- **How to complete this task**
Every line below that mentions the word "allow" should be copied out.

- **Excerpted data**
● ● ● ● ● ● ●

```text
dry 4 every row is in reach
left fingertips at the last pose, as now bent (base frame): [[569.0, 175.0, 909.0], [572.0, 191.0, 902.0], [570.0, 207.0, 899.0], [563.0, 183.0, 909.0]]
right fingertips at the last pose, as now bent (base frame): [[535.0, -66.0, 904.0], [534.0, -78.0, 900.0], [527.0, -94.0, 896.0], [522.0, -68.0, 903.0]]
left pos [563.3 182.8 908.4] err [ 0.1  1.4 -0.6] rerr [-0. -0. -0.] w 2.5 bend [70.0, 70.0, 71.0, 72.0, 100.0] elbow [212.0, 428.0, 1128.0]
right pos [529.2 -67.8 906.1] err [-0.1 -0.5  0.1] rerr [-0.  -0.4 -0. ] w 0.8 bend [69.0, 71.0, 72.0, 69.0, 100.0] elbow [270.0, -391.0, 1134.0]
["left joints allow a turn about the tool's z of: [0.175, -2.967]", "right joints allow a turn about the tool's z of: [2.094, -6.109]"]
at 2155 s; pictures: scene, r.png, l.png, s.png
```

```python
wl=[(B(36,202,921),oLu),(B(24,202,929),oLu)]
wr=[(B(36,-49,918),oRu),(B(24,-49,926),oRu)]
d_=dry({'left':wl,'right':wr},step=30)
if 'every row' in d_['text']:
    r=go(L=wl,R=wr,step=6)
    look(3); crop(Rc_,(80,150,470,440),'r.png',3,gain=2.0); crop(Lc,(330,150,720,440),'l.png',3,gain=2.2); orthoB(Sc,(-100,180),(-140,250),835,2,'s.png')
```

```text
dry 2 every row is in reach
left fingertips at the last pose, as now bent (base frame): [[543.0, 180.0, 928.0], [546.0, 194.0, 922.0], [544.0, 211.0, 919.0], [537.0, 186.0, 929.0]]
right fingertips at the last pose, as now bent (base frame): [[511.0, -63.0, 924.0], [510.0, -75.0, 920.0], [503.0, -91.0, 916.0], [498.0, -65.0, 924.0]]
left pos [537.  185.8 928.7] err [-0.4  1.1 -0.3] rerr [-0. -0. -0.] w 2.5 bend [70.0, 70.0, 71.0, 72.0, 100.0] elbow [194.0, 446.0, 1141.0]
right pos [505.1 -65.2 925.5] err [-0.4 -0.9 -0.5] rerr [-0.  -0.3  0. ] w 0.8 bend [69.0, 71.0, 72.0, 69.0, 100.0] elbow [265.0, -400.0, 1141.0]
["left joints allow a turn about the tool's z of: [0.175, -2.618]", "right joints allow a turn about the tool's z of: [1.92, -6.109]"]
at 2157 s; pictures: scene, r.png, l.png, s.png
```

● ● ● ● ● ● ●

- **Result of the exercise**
["left joints allow a turn about the tool's z of: [0.175, -2.967]", "right joints allow a turn about the tool's z of: [2.094, -6.109]"]
["left joints allow a turn about the tool's z of: [0.175, -2.618]", "right joints allow a turn about the tool's z of: [1.92, -6.109]"]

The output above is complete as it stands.